DLBS1033 for Acute Ischemic Stroke Patients

Status:
Recruiting
Trial end date:
2023-09-01
Target enrollment:
0
Participant gender:
All
Summary
This is a prospective, randomized, double-blind, and controlled clinical study to investigate the effects of DLBS1033 in conjunction with standard therapy compared to standard therapy alone in acute ischemic stroke patients. It is hypothesized that the improvement in functional outcomes as measured by NIHSS and BI as well as the improvement in haemostatic parameters as measured by thrombocyte aggregation test (TAT), fibrinogen, and d-dimer in DLBS group will be significantly greater than those in the control group.
Phase:
Phase 2/Phase 3
Accepts Healthy Volunteers?
No
Details
Lead Sponsor:
Dexa Medica Group
Criteria
Inclusion Criteria:

- Signed informed consent from the patients or patients' legally acceptable
representatives (must be obtained before any trial related activities).

- Male or female subjects with age of >18 years at Screening.

- Patients clinically diagnosed having acute ischemic stroke attack and confirmed by CT
scan.

- Patients with cerebral infarction subtypes of PACI or LACI as classified by Bamford
criteria.

- Patients with moderate condition based on National Institutes of Health Stroke Scale
(NIHSS) score of 5-15.

- Patients present at hospital and receiving first dose of study medication within 72
hours after the onset of the stroke symptoms.
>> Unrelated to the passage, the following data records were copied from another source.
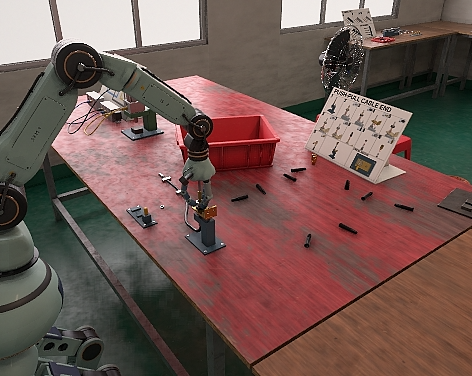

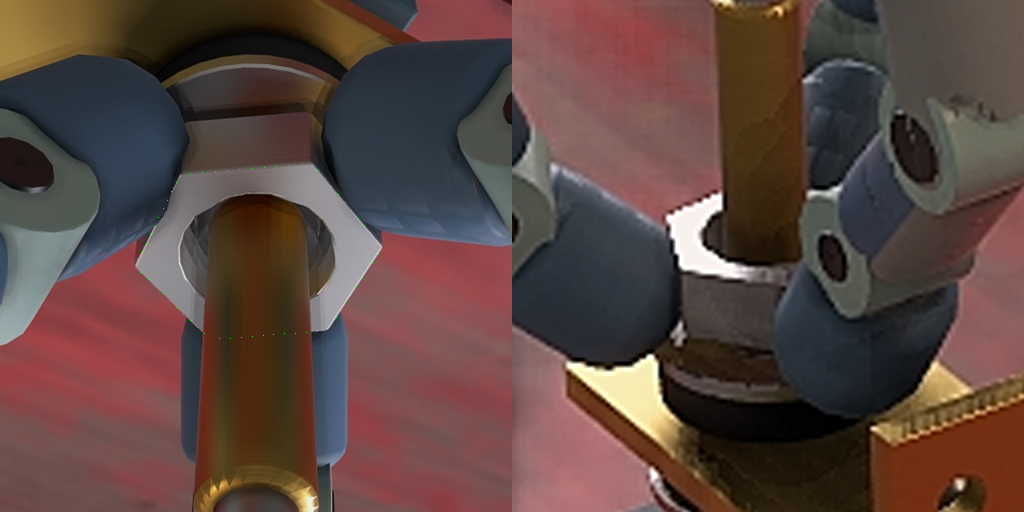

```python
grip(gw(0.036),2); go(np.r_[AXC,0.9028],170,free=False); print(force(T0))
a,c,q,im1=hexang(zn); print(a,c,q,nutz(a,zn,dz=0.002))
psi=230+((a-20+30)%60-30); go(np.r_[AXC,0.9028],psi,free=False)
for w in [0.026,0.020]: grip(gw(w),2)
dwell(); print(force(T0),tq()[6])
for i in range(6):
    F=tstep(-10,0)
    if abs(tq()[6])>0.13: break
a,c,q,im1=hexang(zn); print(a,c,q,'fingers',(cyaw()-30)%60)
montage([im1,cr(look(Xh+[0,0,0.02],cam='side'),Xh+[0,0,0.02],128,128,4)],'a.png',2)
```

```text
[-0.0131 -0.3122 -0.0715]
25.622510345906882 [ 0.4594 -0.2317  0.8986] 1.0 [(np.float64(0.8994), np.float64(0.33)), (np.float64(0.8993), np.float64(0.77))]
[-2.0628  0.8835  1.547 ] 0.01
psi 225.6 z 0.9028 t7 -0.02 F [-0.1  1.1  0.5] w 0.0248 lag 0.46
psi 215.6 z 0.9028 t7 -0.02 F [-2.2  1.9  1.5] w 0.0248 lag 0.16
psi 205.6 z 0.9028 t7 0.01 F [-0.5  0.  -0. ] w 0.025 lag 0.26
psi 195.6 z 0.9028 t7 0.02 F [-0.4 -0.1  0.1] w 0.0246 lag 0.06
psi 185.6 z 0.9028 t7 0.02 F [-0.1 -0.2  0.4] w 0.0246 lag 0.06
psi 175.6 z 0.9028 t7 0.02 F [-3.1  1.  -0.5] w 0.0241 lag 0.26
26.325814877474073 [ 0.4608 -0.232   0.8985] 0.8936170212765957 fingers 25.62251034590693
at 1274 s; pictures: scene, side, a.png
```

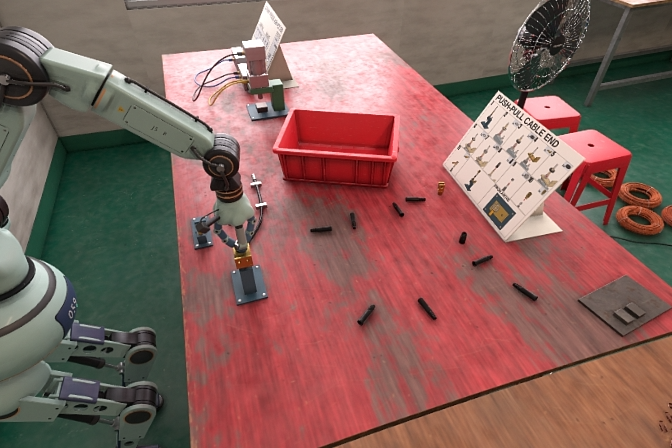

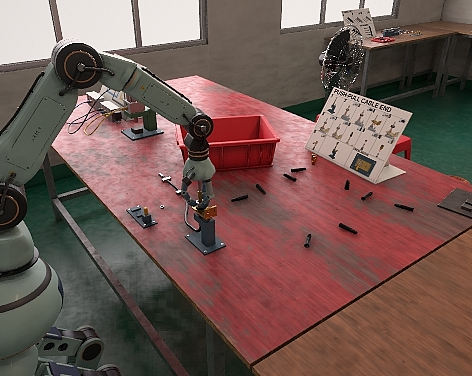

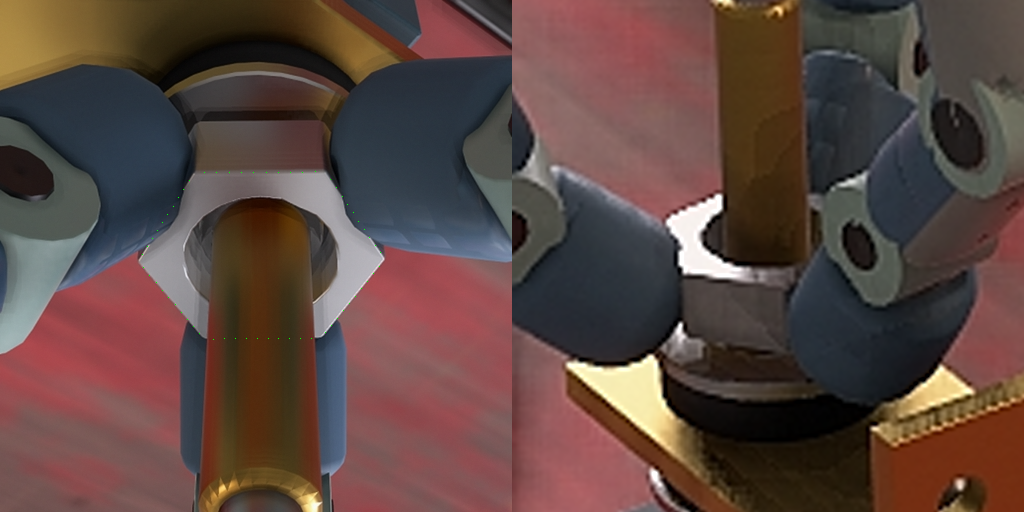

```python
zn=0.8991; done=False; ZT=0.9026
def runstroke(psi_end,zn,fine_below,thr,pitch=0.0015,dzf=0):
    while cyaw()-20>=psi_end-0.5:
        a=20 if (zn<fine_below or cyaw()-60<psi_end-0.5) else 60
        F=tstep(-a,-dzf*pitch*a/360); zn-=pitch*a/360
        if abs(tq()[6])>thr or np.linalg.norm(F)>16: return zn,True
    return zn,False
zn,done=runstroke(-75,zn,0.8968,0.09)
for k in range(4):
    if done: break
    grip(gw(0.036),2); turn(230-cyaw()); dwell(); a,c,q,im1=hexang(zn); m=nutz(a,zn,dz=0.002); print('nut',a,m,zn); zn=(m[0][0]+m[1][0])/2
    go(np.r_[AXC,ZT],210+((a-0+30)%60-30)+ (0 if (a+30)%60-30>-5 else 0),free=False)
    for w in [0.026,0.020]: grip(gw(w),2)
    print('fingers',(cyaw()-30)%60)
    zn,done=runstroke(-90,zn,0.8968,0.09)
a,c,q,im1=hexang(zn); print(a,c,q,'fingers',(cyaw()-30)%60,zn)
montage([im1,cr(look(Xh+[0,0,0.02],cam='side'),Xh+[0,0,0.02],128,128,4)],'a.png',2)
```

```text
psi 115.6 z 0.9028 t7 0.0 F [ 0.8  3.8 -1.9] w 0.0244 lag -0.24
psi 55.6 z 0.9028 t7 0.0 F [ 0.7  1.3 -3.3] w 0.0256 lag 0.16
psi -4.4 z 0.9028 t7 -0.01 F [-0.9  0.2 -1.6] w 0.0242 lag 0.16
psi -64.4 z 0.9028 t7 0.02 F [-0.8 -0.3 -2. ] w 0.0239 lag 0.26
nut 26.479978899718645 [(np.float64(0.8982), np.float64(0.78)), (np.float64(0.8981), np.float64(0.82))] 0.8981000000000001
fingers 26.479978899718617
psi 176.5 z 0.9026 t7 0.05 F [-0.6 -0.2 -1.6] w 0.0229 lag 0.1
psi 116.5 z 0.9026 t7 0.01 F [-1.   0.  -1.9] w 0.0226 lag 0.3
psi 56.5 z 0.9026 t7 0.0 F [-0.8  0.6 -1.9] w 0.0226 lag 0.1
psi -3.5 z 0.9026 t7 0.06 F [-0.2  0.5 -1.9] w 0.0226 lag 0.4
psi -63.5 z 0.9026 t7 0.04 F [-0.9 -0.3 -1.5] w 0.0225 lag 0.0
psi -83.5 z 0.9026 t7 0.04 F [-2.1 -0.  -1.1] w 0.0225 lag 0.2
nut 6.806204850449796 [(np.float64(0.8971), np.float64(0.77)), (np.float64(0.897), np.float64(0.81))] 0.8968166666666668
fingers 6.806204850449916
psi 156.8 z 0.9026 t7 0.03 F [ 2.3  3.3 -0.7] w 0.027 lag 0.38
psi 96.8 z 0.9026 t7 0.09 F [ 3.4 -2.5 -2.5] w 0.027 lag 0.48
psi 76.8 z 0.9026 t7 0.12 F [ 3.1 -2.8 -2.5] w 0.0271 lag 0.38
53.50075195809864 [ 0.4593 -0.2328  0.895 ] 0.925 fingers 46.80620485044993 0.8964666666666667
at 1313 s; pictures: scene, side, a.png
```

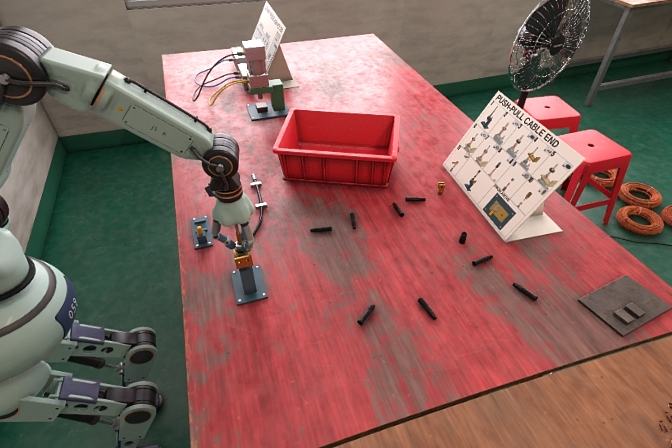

- Able to take oral medication.

Exclusion Criteria:

- For females of childbearing potential: pregnancy and lactation period.

- History of hemorrhagic stroke within the last 3 months.

- Patients with seizure at the onset of stroke or with regular medication for
seizure/epilepsy.

- Current or regular use (within the last 1 month) of oral anticoagulants, antiplatelets
other than study medication, and herbal medicines.

- Patients who have received tissue plasminogen activator (TPA) within 24 hours to
Screening.

- History of serious head injury within the last 3 months.

- History of major surgery within the last 3 months.

- Recent serious cardiovascular conditions, such as myocardial infarction and heart
atrial fibrillation as demonstrated by electrocardiography (ECG).

- History of congestive heart failure and aortic dissection.

- Presence of severe renal and hepatic dysfunction, defined as serum creatinine level >
3x upper limit of normal (ULN) or history of hemodialysis, and any of serum ALT, AST,
Gamma-GT level of > 3x ULN, respectively.

- Presence of acute SIRS.

- Presence of chronic infections.

- Patients with higher risks of bleeding.

- Subjects with uncontrolled hypertension (systolic blood pressure > 185 mmHg or
diastolic blood pressure > 110 mmHg).

- Subjects with random plasma glucose ≥180 mg/dL and HbA1c ≥ 7.0% at Screening.

- Known or suspected hypersensitivity to the trial product or related products.

- Participation in any other clinical studies within 30 days prior to screening.